Cefaleia em Salvas é uma Dor de Cabeça Gigante
Cefaleia em salvas é doença rara, ao contrário da enxaqueca que é muito comum. Ocorre muito mais em homens acima de 30 anos, que em mulheres de qualquer idade. A dor da cefaleia em salvas é sempre de um só lado da cabeça, nunca dos dois, e pode ser muito maior, mais intensa que a da enxaqueca. Outros sintomas compreendem vermelhidão no olho, queda da pálpebra, lacrimejamento e coriza do mesmo lado da dor.
Antes de continuar lendo este artigo, sugiro a você que clique aqui e leia o relato de uma crise de cefaleia em salvas. É forte, é dramático, mas é real, verdadeiro e muito importante.Em seguida volte aqui e continue lendo.
Muito mais forte que enxaqueca
Sim, todos nós sabemos como algumas crises de enxaqueca podem doer. Chegam a ponto de derrubar a pessoa numa cama, prostrada, sem conseguir sequer falar. Qualquer esboço de movimento, qualquer palavra emitida, pode gerar um aumento ainda maior da dor de cabeça.

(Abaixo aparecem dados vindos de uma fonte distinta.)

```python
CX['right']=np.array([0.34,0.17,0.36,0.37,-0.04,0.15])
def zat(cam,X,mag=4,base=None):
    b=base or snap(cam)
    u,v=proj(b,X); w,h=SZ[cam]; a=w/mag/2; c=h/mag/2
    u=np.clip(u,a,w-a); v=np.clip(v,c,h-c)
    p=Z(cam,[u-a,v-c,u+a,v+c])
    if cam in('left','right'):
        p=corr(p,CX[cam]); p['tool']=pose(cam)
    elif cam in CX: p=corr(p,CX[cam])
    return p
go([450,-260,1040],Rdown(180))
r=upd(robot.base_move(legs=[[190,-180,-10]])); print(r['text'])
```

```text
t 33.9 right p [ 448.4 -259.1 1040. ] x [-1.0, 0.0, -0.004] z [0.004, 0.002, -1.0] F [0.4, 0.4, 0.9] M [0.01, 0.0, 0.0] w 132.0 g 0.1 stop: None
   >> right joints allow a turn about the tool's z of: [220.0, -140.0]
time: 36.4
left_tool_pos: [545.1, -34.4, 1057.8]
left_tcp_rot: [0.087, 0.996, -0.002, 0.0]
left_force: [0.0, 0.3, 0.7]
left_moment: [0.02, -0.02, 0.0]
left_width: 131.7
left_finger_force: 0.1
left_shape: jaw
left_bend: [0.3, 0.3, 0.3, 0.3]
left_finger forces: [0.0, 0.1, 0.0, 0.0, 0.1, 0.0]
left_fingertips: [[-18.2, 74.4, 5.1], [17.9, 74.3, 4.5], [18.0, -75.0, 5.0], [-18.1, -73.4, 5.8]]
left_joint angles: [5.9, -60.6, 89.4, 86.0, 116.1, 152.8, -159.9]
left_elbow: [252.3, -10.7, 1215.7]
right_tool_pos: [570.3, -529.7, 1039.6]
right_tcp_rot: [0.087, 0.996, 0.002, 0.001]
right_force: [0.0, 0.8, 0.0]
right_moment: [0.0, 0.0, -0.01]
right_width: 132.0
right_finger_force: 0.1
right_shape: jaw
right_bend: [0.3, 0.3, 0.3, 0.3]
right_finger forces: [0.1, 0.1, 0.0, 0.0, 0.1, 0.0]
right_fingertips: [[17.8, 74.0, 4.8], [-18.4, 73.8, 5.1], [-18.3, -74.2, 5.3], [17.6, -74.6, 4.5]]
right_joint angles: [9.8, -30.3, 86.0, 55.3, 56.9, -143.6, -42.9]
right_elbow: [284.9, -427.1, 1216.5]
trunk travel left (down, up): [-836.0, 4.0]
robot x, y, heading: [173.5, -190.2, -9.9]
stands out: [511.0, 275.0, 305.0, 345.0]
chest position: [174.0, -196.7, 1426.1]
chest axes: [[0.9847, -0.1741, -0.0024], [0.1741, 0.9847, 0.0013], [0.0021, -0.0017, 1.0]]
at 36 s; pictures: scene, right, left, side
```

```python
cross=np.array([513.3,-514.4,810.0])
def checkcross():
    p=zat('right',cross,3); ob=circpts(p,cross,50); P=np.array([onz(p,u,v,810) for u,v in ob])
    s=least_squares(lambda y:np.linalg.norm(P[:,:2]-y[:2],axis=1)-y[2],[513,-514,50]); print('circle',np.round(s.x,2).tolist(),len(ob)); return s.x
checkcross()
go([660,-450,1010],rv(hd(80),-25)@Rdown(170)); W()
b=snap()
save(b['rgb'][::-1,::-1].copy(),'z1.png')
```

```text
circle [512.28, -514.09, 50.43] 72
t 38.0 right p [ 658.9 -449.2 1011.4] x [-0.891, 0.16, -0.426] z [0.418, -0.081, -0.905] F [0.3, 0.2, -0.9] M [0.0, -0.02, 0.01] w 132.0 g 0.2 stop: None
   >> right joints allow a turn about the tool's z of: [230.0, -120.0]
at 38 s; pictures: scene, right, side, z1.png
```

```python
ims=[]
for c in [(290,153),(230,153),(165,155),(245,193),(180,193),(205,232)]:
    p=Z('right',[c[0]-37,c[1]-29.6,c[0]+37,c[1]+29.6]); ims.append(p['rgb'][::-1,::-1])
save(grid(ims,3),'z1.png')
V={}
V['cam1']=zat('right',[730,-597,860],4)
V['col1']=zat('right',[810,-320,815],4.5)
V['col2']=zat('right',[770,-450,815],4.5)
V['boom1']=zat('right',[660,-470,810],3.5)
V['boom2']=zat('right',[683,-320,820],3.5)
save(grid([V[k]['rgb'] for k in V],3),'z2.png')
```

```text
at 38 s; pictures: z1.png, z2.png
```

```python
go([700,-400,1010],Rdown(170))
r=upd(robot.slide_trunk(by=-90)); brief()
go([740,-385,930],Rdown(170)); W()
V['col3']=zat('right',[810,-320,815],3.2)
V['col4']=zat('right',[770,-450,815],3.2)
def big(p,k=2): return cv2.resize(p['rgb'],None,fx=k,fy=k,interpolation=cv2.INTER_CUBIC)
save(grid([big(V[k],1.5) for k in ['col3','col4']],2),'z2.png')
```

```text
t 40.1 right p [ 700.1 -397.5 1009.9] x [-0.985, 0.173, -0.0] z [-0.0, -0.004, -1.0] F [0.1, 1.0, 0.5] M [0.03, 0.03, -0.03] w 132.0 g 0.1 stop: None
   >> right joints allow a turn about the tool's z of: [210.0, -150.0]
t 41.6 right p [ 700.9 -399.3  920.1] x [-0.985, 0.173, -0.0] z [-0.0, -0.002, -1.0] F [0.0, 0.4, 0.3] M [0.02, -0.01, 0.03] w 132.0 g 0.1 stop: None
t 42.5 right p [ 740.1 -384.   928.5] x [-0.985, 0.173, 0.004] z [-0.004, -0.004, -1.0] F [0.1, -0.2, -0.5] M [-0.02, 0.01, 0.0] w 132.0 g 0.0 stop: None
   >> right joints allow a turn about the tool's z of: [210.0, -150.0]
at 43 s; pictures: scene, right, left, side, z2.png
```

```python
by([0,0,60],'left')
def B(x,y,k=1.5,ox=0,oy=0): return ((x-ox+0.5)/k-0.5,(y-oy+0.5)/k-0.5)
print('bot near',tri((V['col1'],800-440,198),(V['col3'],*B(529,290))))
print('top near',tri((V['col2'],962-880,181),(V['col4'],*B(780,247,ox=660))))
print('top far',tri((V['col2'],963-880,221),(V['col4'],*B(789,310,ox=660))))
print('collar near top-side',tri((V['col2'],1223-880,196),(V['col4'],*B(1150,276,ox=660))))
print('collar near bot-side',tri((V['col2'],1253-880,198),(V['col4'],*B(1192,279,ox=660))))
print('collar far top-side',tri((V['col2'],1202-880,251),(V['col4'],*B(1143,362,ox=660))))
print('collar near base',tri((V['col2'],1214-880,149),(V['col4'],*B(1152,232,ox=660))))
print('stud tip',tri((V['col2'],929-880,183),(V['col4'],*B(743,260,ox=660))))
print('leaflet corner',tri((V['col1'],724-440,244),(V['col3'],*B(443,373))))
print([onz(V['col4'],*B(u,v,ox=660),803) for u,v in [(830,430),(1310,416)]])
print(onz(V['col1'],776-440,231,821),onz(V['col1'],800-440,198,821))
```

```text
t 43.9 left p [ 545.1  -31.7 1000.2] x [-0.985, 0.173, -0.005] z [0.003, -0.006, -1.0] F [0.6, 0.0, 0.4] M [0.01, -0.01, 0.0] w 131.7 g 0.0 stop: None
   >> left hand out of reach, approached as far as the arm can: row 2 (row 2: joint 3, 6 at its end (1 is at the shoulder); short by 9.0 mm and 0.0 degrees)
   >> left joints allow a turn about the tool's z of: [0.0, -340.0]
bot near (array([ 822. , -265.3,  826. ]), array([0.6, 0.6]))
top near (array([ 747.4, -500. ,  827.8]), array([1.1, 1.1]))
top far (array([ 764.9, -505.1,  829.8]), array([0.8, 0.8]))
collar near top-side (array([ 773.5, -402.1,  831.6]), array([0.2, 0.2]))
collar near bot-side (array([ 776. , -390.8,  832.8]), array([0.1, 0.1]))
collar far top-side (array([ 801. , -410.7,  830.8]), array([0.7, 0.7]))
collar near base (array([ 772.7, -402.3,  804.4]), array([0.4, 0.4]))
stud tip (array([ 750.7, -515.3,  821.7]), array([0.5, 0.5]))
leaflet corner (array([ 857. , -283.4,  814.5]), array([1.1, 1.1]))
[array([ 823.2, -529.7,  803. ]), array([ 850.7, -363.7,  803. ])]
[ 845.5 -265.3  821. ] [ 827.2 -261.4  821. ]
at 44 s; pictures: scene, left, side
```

Sem falar da sensação de peso e latejamento que podem acompanhar a crise de enxaqueca.
Por isso pode ser difícil, à primeira vista, acreditar no que eu vou repetir.
Mas acredite: a dor de cabeça da cefaleia em salvas é muito pior, mais forte, que a crise de enxaqueca.
O mais triste é que estes pacientes muitas vezes ficam sem tratamento adequado por falta de informação.
Por ser uma doença rara, muito poucos médicos já viram um caso sequer. Nem sequer adquiriram conhecimento da cefaleia em salvas na teoria.
Sintomas da Cefaleia em Salvas
- Dor muito intensa, extrema, excruciante, em apenas um dos lados da cabeça.
- A dor nunca acontece dos dois lados da cabeça ao mesmo tempo.
- Pode doer cada lado da cabeça alternadamente, uma crise de um lado e a outra do outro lado.
- Geralmente a dor ocorre sempre do mesmo lado da cabeça.
- A crise não é acompanhada por enjôo (náuseas) ou vômitos.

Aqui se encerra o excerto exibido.